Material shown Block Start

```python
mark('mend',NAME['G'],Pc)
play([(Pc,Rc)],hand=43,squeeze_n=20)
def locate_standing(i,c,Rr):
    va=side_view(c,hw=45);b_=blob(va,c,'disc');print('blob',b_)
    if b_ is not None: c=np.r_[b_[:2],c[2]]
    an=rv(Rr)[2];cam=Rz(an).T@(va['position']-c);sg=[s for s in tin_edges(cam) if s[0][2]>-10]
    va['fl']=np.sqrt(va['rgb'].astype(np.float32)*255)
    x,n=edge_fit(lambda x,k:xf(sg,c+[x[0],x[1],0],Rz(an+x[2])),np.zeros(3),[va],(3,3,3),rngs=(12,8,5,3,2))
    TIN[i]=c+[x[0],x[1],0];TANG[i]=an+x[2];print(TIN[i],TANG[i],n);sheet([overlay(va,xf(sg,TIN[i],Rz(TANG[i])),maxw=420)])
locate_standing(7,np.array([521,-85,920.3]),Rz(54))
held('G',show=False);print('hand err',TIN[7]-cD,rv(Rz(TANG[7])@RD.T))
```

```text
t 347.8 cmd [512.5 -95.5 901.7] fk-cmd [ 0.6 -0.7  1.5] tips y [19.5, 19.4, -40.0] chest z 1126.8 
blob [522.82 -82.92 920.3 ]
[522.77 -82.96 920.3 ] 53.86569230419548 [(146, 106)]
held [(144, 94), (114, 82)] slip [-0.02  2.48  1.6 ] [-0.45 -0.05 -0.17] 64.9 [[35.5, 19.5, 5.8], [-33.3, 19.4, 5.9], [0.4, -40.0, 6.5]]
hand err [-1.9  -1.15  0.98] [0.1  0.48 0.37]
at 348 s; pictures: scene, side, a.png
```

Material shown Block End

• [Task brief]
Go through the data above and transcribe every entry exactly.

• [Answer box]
```python
mark('mend',NAME['G'],Pc)
play([(Pc,Rc)],hand=43,squeeze_n=20)
def locate_standing(i,c,Rr):
    va=side_view(c,hw=45);b_=blob(va,c,'disc');print('blob',b_)
    if b_ is not None: c=np.r_[b_[:2],c[2]]
    an=rv(Rr)[2];cam=Rz(an).T@(va['position']-c);sg=[s for s in tin_edges(cam) if s[0][2]>-10]
    va['fl']=np.sqrt(va['rgb'].astype(np.float32)*255)
    x,n=edge_fit(lambda x,k:xf(sg,c+[x[0],x[1],0],Rz(an+x[2])),np.zeros(3),[va],(3,3,3),rngs=(12,8,5,3,2))
    TIN[i]=c+[x[0],x[1],0];TANG[i]=an+x[2];print(TIN[i],TANG[i],n);sheet([overlay(va,xf(sg,TIN[i],Rz(TANG[i])),maxw=420)])
locate_standing(7,np.array([521,-85,920.3]),Rz(54))
held('G',show=False);print('hand err',TIN[7]-cD,rv(Rz(TANG[7])@RD.T))
```

```text
t 347.8 cmd [512.5 -95.5 901.7] fk-cmd [ 0.6 -0.7  1.5] tips y [19.5, 19.4, -40.0] chest z 1126.8 
blob [522.82 -82.92 920.3 ]
[522.77 -82.96 920.3 ] 53.86569230419548 [(146, 106)]
held [(144, 94), (114, 82)] slip [-0.02  2.48  1.6 ] [-0.45 -0.05 -0.17] 64.9 [[35.5, 19.5, 5.8], [-33.3, 19.4, 5.9], [0.4, -40.0, 6.5]]
hand err [-1.9  -1.15  0.98] [0.1  0.48 0.37]
at 348 s; pictures: scene, side, a.png
```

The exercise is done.